过了几秒钟,山海异兽录什么反应都都没有。
“我这也没什么反应啊?”陈恒来回翻着山海异兽录,里面依旧是那几只异兽。
“不应该啊。”站长也是有些摸不到头脑,“可能是你的世界遗产胃口太大了吧。”
“毕竟排在了前五百号世界。”
“这是什么意思?”陈恒有些好奇的问到。
“正常来说,前一千号世界的寿命近乎是无限的。”站长一边吸溜着面条一边解释道。
“但435号世界是一个例外。”
“他并不是寿命自然耗尽,而是世界之内出现了一个突破了世界极限的个体生物。”
“那个个体生物直接吸干了整个世界几乎所有的寿命,晋升到下一维度去了。”
“那...”陈恒脸色一变,有些担心的出声到。
“我知道你在担心什么,放心吧,那家伙回不来的,想要通过一个维度来影响到咱们是不可能的事情。”
“而且守护者那帮畜生也不是吃干饭的。”
“还有,你不用担心你手里的世界遗产会突破地球的极限,累死你都不可能。”
“我总感觉我好像听到了什么不得了的事情。”陈恒小声嘀咕到。
“行了,该说的不该说的我都说了,你就安心把那个愿望契约完成就得了。”
“挂啦。”说完,站长就挂断了电话。
“我好想加入了一个很了不得的地方啊。”陈恒放下电话慢慢消化着站长口中的那些事情。
“算了,不想了,累了。”陈恒收起了山海异兽录,倒头就睡。
但在陈恒睡着后,九尾狐的下一页慢慢的发出了光芒。
“狐仙?”半夜,金悄咪咪的打开了陈恒的房门,将头伸了进来,“你睡了吗?”
见陈恒老半天都没有动静,金便蹑手蹑脚的走了进来。
“我来陪你睡觉啦。”金小声的在陈恒的耳边说到。
“睡得真死。”
“不过这样也好,嘿嘿。”身上只穿了一件轻薄睡衣的金钻进了陈恒的被窝,紧紧地抱住了陈恒的大尾巴。

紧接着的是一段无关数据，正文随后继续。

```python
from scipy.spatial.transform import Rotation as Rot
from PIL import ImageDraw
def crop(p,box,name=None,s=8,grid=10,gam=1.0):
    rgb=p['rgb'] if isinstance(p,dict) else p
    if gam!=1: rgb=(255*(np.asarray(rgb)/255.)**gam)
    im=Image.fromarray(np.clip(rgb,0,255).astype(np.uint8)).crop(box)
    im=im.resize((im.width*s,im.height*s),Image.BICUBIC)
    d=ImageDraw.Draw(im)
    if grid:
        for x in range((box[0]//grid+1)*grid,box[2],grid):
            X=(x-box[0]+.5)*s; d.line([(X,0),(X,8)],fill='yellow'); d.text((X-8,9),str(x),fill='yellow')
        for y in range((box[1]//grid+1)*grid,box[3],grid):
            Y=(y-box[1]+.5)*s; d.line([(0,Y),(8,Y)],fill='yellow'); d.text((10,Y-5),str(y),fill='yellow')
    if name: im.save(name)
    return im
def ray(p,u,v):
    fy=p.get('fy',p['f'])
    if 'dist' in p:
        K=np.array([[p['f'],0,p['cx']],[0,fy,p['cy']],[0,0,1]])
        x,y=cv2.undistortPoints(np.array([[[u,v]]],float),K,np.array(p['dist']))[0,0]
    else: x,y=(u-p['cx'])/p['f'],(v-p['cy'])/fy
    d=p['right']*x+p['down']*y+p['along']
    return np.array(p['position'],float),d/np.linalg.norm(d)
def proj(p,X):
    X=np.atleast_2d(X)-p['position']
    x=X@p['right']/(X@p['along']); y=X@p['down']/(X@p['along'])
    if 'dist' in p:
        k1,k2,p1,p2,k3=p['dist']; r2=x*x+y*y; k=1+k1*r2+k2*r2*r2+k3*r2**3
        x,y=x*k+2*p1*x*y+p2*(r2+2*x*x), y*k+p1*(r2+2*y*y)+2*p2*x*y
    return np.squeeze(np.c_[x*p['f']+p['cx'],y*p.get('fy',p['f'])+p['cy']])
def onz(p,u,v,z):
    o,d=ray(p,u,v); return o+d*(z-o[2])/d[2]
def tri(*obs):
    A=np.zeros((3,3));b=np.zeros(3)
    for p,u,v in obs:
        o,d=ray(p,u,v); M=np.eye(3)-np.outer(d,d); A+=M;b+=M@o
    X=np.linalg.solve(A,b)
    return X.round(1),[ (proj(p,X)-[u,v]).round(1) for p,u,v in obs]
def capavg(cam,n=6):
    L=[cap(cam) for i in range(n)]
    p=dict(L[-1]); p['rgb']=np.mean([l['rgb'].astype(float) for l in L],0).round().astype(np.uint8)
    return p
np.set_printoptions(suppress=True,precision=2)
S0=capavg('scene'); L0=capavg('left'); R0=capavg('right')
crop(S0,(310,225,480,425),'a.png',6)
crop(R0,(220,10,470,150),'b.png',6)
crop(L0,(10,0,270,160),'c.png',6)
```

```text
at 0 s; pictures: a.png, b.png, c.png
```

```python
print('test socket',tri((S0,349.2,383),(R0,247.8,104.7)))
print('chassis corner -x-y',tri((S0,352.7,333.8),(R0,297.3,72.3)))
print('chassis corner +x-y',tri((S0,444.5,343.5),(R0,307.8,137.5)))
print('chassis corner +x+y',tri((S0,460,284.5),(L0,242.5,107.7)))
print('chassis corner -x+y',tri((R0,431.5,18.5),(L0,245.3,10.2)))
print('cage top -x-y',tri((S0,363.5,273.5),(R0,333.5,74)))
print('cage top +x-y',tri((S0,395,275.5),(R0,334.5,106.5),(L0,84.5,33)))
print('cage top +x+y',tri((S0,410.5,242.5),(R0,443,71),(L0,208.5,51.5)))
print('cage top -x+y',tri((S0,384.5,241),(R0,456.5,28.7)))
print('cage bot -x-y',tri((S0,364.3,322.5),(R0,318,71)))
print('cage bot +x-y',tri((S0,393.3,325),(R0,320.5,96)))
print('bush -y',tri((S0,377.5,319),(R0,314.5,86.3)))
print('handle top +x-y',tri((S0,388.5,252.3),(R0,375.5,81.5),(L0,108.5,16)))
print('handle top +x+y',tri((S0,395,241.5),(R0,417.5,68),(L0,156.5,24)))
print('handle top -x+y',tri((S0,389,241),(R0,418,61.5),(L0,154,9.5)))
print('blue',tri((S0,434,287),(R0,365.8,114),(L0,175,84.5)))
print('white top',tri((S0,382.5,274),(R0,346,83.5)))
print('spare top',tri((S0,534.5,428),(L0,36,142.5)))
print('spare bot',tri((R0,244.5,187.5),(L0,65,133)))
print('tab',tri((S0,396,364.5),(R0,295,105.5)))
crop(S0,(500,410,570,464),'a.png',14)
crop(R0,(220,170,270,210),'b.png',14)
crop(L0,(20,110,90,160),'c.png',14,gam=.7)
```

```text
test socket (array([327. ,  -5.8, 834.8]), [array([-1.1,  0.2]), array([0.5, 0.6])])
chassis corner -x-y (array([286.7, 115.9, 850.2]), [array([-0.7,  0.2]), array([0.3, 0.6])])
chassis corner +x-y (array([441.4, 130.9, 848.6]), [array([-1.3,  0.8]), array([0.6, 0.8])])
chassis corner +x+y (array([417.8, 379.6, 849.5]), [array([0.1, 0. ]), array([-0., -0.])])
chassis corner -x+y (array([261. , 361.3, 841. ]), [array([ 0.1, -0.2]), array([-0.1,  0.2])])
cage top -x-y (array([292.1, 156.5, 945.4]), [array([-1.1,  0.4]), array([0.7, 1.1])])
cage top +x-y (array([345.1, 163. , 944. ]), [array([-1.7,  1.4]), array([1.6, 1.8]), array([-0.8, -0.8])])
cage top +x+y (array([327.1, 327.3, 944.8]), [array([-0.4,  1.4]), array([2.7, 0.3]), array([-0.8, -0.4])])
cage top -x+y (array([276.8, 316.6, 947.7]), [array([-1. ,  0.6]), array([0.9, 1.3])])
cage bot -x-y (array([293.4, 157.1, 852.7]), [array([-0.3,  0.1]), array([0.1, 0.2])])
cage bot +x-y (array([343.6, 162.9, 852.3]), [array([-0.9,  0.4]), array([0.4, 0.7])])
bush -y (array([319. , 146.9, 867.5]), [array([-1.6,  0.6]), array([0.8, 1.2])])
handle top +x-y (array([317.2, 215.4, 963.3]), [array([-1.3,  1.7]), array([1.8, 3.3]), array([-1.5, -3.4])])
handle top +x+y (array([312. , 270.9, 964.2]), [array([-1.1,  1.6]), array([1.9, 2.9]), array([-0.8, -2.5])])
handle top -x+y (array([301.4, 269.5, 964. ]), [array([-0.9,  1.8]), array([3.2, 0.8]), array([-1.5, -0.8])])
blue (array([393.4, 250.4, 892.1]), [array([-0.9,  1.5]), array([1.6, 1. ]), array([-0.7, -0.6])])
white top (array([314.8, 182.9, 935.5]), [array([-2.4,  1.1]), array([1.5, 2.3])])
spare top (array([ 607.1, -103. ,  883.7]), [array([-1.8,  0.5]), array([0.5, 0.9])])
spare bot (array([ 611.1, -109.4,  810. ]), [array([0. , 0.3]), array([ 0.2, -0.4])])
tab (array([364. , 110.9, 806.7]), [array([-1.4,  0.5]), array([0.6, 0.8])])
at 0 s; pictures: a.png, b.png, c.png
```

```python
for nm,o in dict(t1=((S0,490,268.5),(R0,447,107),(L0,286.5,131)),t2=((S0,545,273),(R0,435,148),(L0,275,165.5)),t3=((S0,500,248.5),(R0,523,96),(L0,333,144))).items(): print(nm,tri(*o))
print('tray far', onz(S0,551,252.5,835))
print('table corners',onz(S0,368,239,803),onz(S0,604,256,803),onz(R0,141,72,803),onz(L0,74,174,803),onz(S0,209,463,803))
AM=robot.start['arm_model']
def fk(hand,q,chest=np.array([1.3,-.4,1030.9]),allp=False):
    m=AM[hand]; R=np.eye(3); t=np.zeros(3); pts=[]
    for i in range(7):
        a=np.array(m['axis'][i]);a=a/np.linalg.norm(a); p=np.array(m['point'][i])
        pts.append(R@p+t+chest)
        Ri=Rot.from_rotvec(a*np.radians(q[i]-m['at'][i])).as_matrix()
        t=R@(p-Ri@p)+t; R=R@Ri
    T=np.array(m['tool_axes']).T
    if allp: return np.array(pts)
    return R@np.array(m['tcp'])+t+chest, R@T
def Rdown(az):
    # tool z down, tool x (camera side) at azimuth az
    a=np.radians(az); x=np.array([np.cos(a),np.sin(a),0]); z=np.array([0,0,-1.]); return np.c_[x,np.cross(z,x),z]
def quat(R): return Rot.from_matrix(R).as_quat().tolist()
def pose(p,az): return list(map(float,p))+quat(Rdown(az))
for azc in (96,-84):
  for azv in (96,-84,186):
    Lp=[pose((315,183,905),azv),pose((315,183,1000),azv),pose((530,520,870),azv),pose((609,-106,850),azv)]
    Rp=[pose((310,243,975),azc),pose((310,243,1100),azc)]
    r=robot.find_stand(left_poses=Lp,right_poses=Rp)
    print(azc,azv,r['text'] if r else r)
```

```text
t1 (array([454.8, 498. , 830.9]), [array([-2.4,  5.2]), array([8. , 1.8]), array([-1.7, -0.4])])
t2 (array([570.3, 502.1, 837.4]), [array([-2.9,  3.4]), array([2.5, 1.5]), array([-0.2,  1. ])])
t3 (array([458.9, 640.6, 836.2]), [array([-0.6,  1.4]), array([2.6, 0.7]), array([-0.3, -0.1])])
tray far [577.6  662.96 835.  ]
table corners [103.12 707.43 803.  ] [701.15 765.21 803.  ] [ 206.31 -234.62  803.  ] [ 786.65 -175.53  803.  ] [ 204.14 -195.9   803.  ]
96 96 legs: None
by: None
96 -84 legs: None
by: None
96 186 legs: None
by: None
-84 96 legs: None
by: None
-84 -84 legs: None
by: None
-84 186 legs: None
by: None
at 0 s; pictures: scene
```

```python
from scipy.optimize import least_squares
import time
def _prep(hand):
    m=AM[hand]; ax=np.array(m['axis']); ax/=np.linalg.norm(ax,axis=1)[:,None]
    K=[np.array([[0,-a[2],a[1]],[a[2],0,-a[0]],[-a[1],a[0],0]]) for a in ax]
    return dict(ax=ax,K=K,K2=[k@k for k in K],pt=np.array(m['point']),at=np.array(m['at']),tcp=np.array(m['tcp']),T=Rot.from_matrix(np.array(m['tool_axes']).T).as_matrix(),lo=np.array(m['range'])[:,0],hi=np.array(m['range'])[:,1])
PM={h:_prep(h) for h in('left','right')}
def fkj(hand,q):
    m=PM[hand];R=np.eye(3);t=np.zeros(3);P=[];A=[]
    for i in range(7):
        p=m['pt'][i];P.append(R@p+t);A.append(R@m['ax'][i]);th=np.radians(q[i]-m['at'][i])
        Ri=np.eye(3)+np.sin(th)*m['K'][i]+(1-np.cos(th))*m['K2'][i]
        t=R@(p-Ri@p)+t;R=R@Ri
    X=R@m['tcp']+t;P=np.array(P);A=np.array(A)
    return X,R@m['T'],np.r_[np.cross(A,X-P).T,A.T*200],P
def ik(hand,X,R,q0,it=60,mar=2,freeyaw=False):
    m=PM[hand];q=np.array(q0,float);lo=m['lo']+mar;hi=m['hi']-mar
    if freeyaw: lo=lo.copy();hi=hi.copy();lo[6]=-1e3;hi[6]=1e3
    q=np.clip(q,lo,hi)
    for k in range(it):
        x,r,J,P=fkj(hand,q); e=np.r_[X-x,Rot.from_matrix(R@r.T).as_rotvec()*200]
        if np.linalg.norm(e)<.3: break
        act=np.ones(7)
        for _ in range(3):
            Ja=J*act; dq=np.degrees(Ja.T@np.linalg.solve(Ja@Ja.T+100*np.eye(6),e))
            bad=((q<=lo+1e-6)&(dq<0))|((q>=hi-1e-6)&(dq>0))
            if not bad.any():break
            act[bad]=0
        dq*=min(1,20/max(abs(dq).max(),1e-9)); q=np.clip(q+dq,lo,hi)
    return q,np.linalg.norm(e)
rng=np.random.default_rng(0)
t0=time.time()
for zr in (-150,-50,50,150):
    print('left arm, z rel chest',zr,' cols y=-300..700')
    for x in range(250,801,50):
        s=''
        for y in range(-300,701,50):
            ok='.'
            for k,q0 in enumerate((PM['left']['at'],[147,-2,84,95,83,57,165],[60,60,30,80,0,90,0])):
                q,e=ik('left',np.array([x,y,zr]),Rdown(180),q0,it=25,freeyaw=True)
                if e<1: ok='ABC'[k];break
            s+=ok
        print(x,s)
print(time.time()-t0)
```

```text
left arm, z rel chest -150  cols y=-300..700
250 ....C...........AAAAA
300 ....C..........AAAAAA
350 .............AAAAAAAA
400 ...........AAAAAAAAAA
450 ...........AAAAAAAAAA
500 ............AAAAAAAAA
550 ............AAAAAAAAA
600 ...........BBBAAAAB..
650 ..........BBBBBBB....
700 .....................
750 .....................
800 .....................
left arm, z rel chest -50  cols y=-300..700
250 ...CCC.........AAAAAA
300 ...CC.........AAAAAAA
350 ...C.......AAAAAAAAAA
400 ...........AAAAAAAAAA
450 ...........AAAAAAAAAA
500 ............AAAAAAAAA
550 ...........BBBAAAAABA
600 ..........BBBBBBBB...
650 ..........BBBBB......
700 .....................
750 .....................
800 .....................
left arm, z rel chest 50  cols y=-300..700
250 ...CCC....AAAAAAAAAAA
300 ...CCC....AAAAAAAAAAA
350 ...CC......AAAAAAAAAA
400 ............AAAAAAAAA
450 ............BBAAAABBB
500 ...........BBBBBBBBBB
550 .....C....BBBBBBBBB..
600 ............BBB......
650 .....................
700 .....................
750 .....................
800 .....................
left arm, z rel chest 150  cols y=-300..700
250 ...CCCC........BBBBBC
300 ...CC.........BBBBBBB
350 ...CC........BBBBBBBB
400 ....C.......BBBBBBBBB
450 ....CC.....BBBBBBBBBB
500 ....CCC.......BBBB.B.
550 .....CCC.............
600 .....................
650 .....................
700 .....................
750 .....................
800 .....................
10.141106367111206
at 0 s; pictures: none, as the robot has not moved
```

“手感真好。”金不停的在陈恒的大尾巴上蹭着,而睡的跟死猪一样的陈恒根本没有感觉。
很快,金就睡了过去,整个人都深深的陷进了陈恒的大尾巴里。
一夜很快就过去了,得到了充分休息的陈恒醒了过来,抻了一个懒腰。
看着外面的朝阳,陈恒又摸了摸自己头上的两只耳朵。
“原来不是梦啊。”说着陈恒走下了床,穿上了拖鞋。
“不过,今天这尾巴怎么这么重了?”陈恒晃了晃自己的九条大尾巴。
扑通一声,一个只穿了轻薄睡衣的少女从陈恒的大尾巴里掉了出来,迷茫的看向了周围。